Les femmes et les adolescentes sont plus nombreuses à opter pour une tutelle mutuelle avec 90%, pour les premières, et 70%, pour les secondes. Ceux qui sont pour une tutelle exclusive du père représentent 20% et sont le plus souvent des hommes, soit 28% chez les hommes et 10% chez les femmes. Selon le sondage, la violence et la polygamie constituent (pour les deux tiers des hommes et 90% des femmes) un «motif raisonnable» pour une demande de divorce par la femme.
60% des femmes et 76% des hommes contre le partage égal de l’héritage
A rappeler que le code de la famille permet aux hommes de divorcer quel que soit le motif avancé, avec quelques restrictions, cependant, introduites en 2005. Par contre, pour les femmes, la demande de divorce n’est acceptée que dans certains cas.
Ainsi, les deux tiers des hommes et la plupart des femmes trouvent «raisonnable» qu’une femme veuille divorcer parce que son époux est violent (pas moins des deux tiers des hommes et la quasi-totalité des femmes (90%) ou parce qu’il désire prendre une autre épouse (40% des homme et 60% des femmes et bien plus chez les adolescents) que pour des motifs liés à l’interdiction du travail ou encore à la poursuite des études, dont les proportions chutent de manière importante, aussi bien chez les adultes que les adolescents. Par contre, en ce qui concerne la garde des enfants, après un divorce, la majorité, interrogée (60% des adultes 70% des adolescents), est pour la consultation de l’enfant, contre le tiers qui reste opposé.

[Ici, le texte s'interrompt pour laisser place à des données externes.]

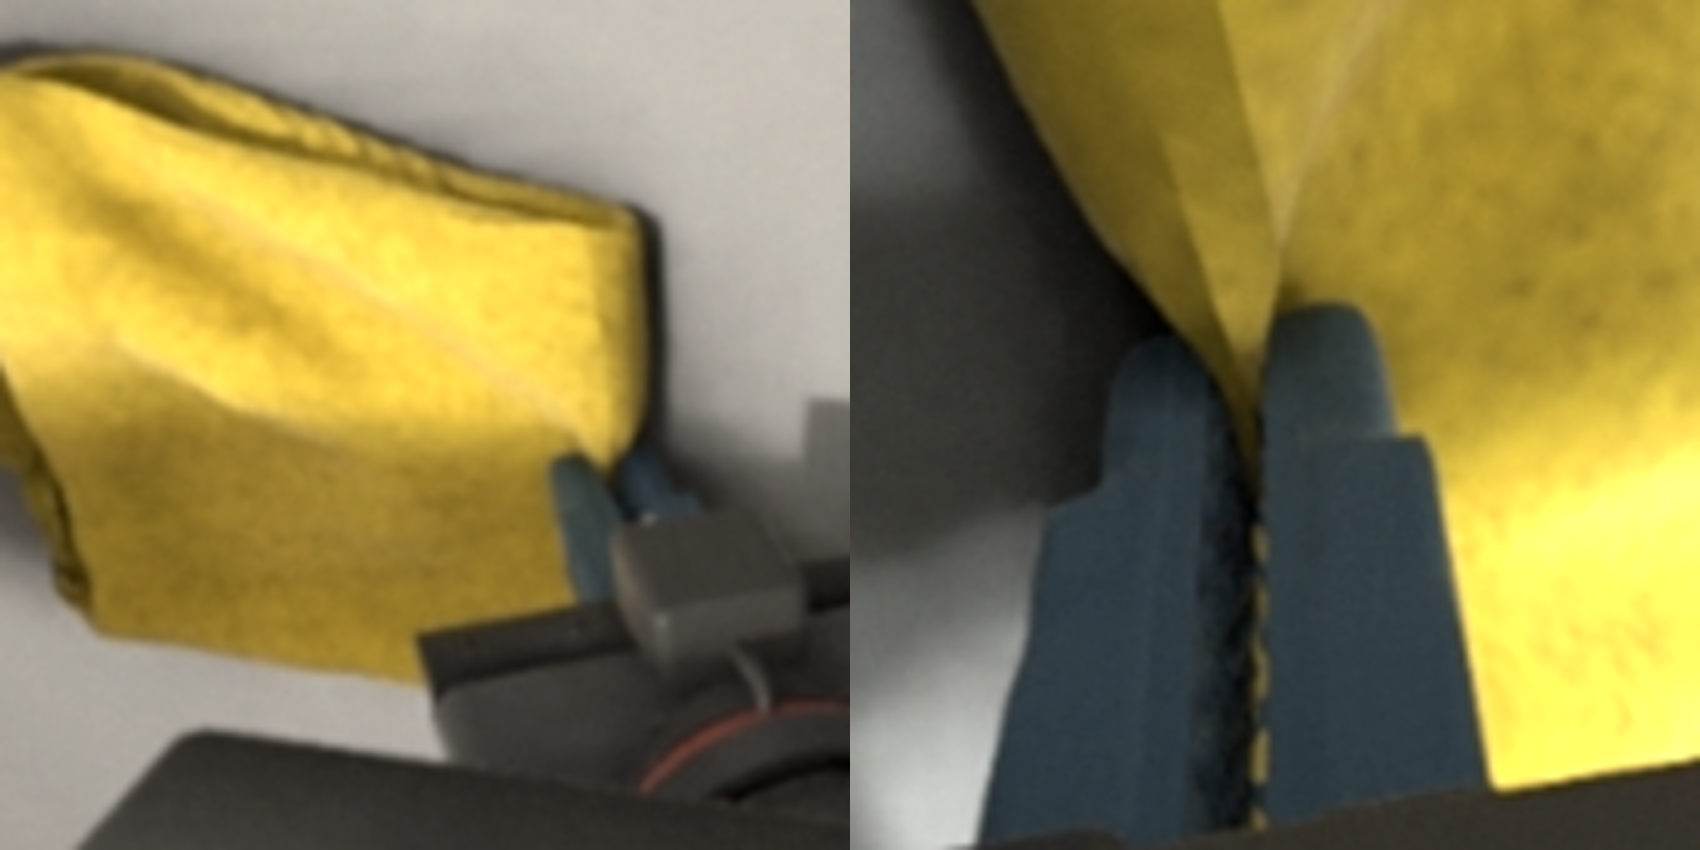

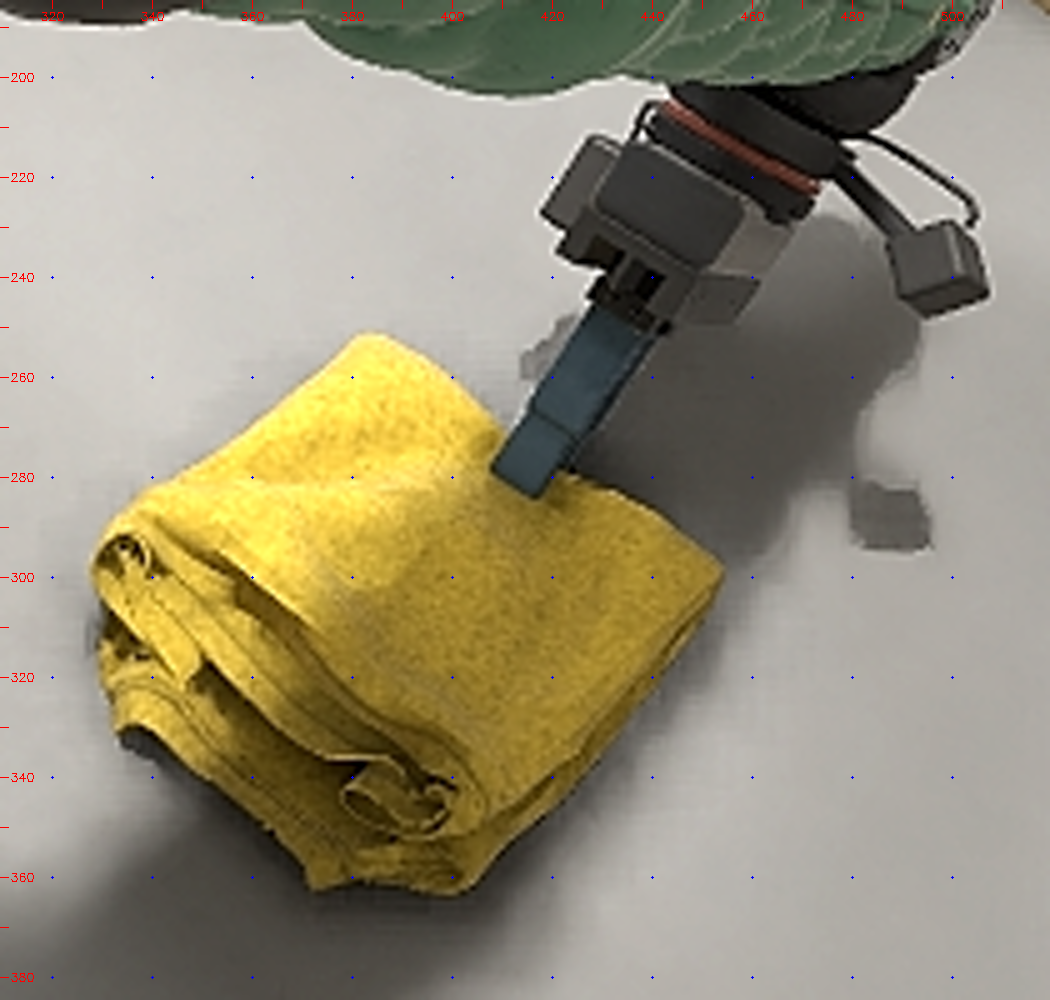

Mais les avis sont partagés en ce qui concerne le maintien de la garde par la femme divorcée qui se remarie. Pas moins de 58% (de l’ensemble des adultes) et 60% des adolescent(e)s déclarent qu’elles ne devraient pas en être déchues.
Les plus opposés sont les hommes, avec près de 50% qui estiment qu’elles devraient perdre la garde, pour un peu moins d’un tiers des femmes. Pour ce qui est de l’héritage, les Algériens sont majoritairement défavorables à l’idée d’un partage égal de l’héritage entre hommes et femmes, mais près d’un cinquième d’entre eux pense que ce serait «une bonne chose». Le sondage montre qu’un tiers des femmes pense que s’orienter vers un partage égalitaire de l’héritage serait «une bonne chose».
A ce pourcentage, s’ajoute celui des femmes qui estiment que c’est une bonne chose, mais évoquent la réserve religieuse, ce qui donne, précise l’enquête, 40,3% de l’opinion féminine qui, au moins, n’en exclut pas l’éventualité. Les hommes qui partagent cette opinion représentent 22,6% seulement. Toutefois, ces mêmes personnes, révèlent les enquêteurs, «ne sont pas pour autant prêtes à faire une donation de leur vivant pour corriger ces inégalités (quasiment la totalité)», tout en précisant que la pratique de la «donation» est peu courante dans la société.
Si d’une façon globale, les adultes sont majoritairement opposés à l’idée d’un partage égal de l’héritage, souligne l’enquête, qu’ils soient femmes (60%) ou hommes (76%), les adolescents (filles et garçons) «semblent bien plus ouverts à la question, avec toujours une différence selon que l’on soit fille ou garçon : 60% et 47% qui disent que l’égalité dans l’héritage est une bonne chose». Par ailleurs, sur le «droit» qu’aurait l’époux de frapper son épouse, 4 Algériens sur 10, soit 40%, et 7 Algériennes sur 10, soit 70%, se disent contre la violence physique à l’égard des femmes.
La même proportion est constatée chez les adolescents contre une infime minorité qui défend le «droit à la violence sur l’épouse». Cependant, la majorité (60%) des hommes se réfugie dans la légitimation de «frapper dans certains cas seulement». Un tiers des femmes, 30% des adolescentes et 55% des adolescents partagent cet avis, d’une part. D’autre part, 6% des femmes interrogées affirment avoir été frappées (au sein du ménage où elles vivent) au moins une fois, au point d’avoir mal, au cours des 12 mois qui ont précédé l’enquête.